I was friends with this girl from kindergarten through college and for a while after we both had kids. We lost contact for a couple of years, then one day she texts me out of the blue to tell me that she & her husband had marital problems and that she was going on dating apps & Craig’s List and bringing guys home at night while her daughters slept upstairs. She bragged that she’d slept with something like 50-60 different guys in the previous month. The irony of this whole situation was that she was a devout Catholic who thought I’d go to hell for not being Christian. She was also a school psychologist.
Anyway, shortly after she texted me the first time, we talked and I told her that she was being really unsafe, putting herself and her family at risk and maybe it was time to separate from her husband (also cheating on her), and get some help for herself and possibly her girls. Fast forward a day and she texts me to tell me she was at some guy’s house she’d never met before and her kids were fine, even though they were at home alone. They were in preschool. I wasn’t sure who to call, but I knew her mom lived close by so I called her and told her everything.
She went over there, called the authorities and when all is said and done said former friend divorced her husband, her mom took the kids for a while and the friend moved to a different state. I blocked her on social media and moved on.
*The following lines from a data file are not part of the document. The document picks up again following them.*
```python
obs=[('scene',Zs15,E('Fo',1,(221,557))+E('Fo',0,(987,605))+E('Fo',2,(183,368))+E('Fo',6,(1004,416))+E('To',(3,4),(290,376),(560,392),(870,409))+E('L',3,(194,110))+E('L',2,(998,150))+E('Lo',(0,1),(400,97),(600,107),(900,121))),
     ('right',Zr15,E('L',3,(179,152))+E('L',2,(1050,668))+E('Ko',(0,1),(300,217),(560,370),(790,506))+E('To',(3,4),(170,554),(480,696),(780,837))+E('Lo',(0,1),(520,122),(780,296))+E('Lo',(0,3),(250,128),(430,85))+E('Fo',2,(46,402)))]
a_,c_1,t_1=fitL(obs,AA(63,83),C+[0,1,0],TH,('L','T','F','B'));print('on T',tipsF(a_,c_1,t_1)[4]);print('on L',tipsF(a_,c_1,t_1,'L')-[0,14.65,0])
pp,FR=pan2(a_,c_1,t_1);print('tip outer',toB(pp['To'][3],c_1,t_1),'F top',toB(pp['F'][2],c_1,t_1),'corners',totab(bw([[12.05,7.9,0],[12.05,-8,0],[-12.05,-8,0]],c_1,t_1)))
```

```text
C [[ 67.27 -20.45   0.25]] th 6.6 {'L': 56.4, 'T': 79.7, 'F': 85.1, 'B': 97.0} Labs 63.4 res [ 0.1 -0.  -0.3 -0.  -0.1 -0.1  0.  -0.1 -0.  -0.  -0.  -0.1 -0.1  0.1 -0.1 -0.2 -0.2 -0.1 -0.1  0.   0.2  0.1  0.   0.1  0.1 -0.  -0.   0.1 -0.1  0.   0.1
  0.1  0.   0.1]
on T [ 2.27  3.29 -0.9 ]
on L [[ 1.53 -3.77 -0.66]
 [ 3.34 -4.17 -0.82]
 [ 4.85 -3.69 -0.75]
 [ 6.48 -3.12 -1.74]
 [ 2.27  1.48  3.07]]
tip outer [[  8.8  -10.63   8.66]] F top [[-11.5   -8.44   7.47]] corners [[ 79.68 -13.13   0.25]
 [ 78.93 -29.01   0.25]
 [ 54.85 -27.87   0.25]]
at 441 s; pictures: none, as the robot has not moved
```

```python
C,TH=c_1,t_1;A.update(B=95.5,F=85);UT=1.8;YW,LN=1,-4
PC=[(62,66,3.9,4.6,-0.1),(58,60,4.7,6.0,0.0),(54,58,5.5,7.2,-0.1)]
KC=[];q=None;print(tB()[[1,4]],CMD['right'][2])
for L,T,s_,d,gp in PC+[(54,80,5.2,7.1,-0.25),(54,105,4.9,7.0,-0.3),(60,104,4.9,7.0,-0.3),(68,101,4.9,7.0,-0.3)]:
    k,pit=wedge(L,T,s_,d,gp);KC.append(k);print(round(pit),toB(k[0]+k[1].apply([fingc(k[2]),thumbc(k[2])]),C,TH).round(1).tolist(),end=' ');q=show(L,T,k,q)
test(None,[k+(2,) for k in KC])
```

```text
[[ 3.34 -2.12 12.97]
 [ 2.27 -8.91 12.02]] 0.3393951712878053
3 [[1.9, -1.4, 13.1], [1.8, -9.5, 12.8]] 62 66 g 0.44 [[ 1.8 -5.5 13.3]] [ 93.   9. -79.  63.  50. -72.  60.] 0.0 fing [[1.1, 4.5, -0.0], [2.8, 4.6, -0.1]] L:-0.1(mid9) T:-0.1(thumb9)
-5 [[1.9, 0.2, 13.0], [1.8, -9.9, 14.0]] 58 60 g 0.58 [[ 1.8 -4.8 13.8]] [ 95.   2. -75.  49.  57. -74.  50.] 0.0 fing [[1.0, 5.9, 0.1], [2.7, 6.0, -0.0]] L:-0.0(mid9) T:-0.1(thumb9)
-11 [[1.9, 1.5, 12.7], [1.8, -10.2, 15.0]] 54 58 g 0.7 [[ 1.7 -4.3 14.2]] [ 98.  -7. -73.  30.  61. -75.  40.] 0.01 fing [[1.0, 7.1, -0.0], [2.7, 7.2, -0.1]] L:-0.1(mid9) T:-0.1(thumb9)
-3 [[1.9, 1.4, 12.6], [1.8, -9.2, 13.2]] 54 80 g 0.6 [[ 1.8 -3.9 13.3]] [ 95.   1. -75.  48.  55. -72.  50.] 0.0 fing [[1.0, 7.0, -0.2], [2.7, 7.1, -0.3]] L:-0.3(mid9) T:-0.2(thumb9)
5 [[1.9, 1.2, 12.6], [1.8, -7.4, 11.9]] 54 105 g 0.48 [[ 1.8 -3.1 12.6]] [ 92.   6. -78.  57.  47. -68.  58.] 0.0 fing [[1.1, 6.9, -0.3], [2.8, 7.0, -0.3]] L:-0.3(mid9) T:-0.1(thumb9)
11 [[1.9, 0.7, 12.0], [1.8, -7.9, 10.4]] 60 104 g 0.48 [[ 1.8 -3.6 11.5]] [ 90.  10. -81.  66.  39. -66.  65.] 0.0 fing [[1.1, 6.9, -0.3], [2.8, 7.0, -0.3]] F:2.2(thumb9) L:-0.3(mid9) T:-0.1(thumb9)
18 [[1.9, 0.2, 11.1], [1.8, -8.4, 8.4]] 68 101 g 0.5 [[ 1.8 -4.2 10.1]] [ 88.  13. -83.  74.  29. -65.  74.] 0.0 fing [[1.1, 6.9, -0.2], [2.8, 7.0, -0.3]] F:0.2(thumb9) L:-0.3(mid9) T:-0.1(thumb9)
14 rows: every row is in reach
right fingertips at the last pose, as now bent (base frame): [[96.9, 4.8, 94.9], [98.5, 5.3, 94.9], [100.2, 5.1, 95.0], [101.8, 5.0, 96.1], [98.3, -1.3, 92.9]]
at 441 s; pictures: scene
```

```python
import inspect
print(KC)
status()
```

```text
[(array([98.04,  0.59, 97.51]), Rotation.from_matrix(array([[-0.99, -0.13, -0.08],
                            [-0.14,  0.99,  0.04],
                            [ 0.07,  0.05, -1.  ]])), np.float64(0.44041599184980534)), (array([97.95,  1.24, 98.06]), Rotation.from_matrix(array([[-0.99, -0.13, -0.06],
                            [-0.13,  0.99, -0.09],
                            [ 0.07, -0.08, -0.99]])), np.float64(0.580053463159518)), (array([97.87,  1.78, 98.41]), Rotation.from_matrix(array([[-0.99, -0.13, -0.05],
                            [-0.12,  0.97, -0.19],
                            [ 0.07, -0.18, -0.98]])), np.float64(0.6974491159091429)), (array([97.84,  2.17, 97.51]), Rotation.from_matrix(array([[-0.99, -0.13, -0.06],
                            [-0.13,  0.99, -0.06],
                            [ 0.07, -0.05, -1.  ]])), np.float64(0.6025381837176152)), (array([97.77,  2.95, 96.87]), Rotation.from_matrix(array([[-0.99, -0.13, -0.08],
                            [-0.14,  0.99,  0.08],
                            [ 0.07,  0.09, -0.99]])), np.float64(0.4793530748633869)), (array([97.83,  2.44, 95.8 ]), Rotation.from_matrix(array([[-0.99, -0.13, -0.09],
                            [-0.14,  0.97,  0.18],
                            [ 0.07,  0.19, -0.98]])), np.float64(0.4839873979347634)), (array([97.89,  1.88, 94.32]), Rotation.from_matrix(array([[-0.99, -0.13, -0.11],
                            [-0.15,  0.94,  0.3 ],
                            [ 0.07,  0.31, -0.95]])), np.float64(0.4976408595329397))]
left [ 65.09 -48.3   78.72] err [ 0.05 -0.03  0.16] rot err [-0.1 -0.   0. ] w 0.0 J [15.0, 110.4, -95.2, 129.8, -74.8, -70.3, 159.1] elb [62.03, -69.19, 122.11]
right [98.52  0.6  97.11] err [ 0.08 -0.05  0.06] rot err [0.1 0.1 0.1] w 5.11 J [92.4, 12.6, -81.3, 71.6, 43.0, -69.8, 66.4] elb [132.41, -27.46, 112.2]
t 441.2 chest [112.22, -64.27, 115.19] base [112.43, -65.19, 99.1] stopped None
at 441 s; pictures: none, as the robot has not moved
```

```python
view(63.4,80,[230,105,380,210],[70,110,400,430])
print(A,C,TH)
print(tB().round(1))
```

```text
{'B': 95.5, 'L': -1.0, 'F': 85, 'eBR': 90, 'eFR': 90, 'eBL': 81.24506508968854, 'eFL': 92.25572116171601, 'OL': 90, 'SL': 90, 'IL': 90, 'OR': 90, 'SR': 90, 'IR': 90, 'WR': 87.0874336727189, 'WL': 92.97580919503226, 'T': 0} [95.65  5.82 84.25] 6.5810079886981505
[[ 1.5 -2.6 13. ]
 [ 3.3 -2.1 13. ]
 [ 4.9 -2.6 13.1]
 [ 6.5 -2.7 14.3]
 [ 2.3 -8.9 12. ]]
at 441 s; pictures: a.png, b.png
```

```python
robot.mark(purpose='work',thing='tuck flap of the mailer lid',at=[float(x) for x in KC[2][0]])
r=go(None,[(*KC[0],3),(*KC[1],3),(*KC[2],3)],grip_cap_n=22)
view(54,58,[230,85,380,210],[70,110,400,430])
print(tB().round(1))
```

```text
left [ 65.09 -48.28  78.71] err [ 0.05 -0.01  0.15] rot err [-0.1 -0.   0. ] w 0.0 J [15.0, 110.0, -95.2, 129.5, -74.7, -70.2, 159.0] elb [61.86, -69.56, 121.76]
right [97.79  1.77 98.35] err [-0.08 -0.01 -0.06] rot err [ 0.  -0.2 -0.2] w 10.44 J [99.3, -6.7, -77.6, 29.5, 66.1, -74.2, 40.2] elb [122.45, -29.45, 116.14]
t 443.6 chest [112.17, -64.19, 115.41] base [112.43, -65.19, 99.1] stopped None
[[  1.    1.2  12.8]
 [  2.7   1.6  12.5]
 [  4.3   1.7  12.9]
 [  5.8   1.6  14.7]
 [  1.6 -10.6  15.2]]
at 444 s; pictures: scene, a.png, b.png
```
Former friend started making sock accounts on facebook & instagram to message me on about a monthly basis, asking to come visit her, that she wanted to explain herself in person, that she missed me and just wanted to give me a hug (not sure why but the idea of her hugging me squicked me out the most). This went on for around six or seven years. She wasn’t violent or threatening, but I just didn’t want anything to do with her. Anyway, she last contacted me in July 2021.
My mom & I were talking about her yesterday and I realized that I hadn’t heard from her in a long time. I looked her up online. Her socials had been deleted or posts removed back to the year she’d first begun cheating on her husband, which was weird, but I assumed it was related to having lost her kids. So I googled her. She’s been dead since about a week after she last contacted me.
I feel guilty because I ignored her and maybe I could’ve gotten her to stop doing whatever the hell she was doing - and more importantly I shouldn’t have waited until she told me her kids were home alone to call someone. But I feel happy that I won’t ever hear from her again. And again, I feel bad about being okay with never hearing from her again. I’m not celebrating the loss of her life, but I’m not sad about it either. And I feel bad for that, too.
So…that’s been my week so far.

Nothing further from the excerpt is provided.